Quelles réflexions le comportement des marchés vous a-t-il inspiré ?
En février 2020, il y a eu un catalyseur, l’épidémie de Covid-19, que personne n’avait attendu. L’apparition de ce "cygne noir" – événement imprévisible lourd de conséquences – a provoqué une fermeture des économies. La production s’est arrêtée. L’offre s’est effondrée. Mais, grâce aux mesures prises par les gouvernements, la demande a été maintenue à l’étiage. L’absence de croissance s’est traduite par un recul des perspectives de profits des entreprises, ce qui a entraîné un plongeon des marchés financiers. Cela dit, il n’y a pas eu de destruction de capital productif ni de faillites en chaîne. Pour compenser les effets de la crise sanitaire, les banques centrales aussi se sont montrées généreuses. Si bien que les marchés ont pris leur envol à partir de fin mars, dès que les politiques publiques sont devenues très accommodantes.
Comment appréciez-vous la situation actuelle ?
L’offre de monnaie étant supérieure à ce qui est nécessaire à l’économie pour fonctionner, le surplus va dans les marchés. Les actifs (immobilier, actions, non-coté, crypto-monnaies, œuvres d’art…) sont des "buvards" qui absorbent la liquidité ! Les taux d’intérêt étant très bas, cela milite en faveur des actions européennes, notamment, dont la prime de risque – qui mesure le différentiel de rentabilité par rapport aux emprunts d’Etat – est de 5 points (contre 2 aux Etats-Unis), alors que les profits anticipés y sont en progression.
Par ailleurs, l’inflation n’est pas menaçante. La "vraie" inflation est auto-entretenue et résulte des hausses de salaire. Or, il faudra près d’un an et demi pour retrouver le niveau d’emploi pré-pandémie. Parmi les tendances structurelles que la crise sanitaire a amplifiées, il y a principalement le télétravail et la numérisation de l’économie (comme le commerce digital).
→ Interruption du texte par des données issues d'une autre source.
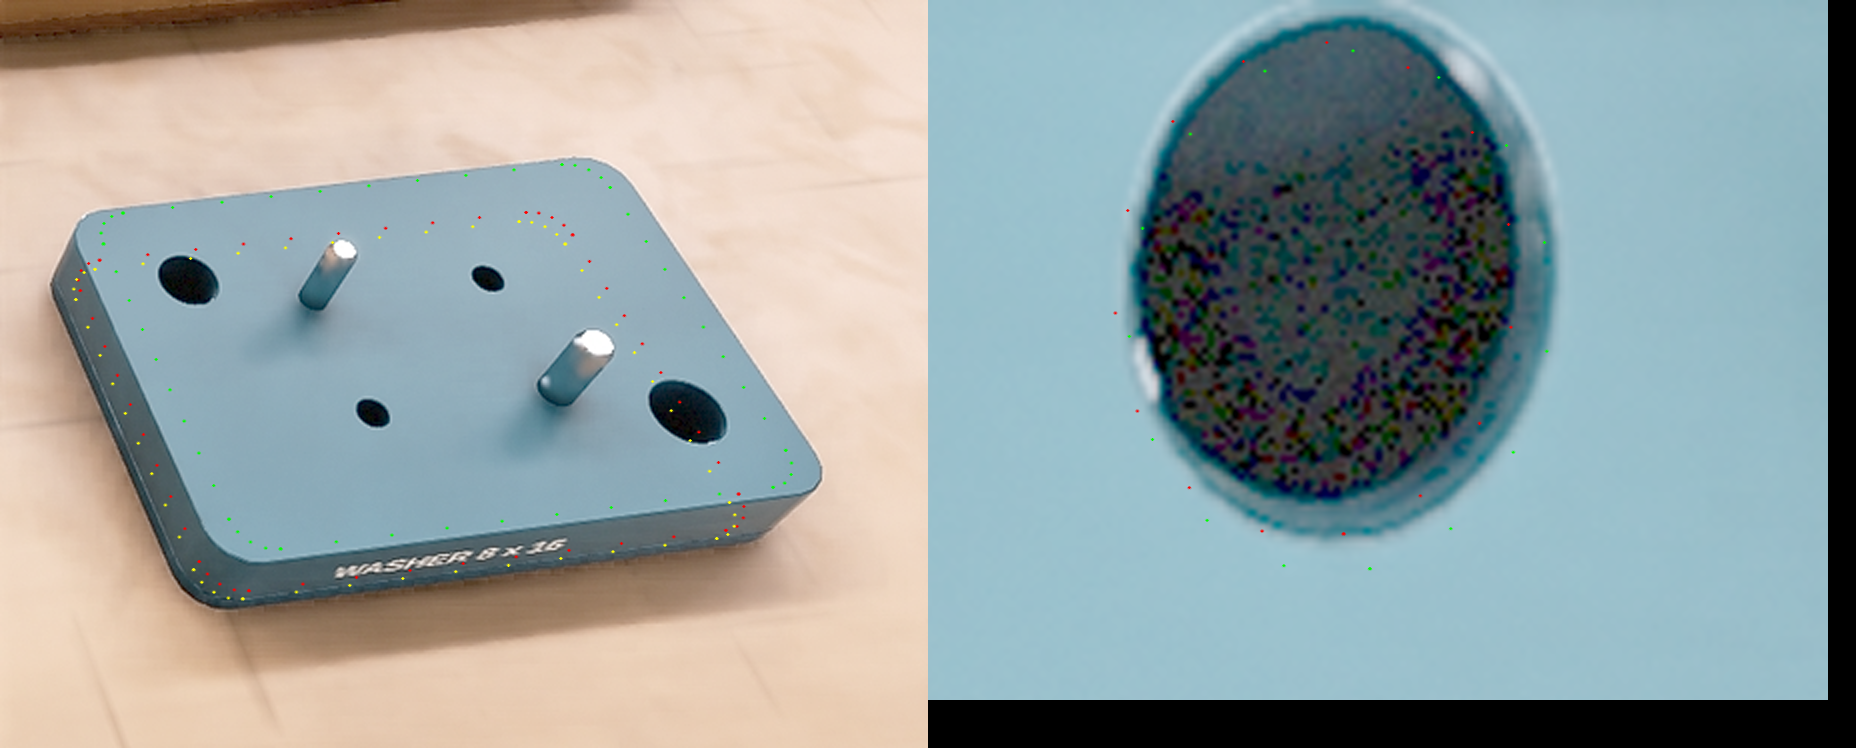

Avec, à la clé, de nouveaux gains de productivité…
Que conseilleriez-vous de mettre en portefeuille ?
L’essentiel d’une allocation d’actifs doit être investi en actions. Avec, aujourd’hui, une préférence pour la " value" ou les valeurs plus sensibles au cycle (banque, assurance, énergie…) et, dans un deuxième temps, pour la croissance (technologie…). A noter que le secteur du luxe est séduisant quelle que soit la conjoncture.
Il est, en outre, judicieux d’avoir un peu d’or, une monnaie "alternative". En diversification, il est également possible de s’intéresser aux infrastructures et au non-coté. Vu le poids des déficits budgétaire et commercial aux Etats-Unis, le dollar devrait s’orienter tendanciellement à la baisse. Il faut donc protéger ses positions libellées en billet vert ou acquérir des parts de fonds d’actions américaines couverts contre le risque de change. Les obligations souveraines, elles, ne sont pas attrayantes, car leurs rendements sont trop faibles.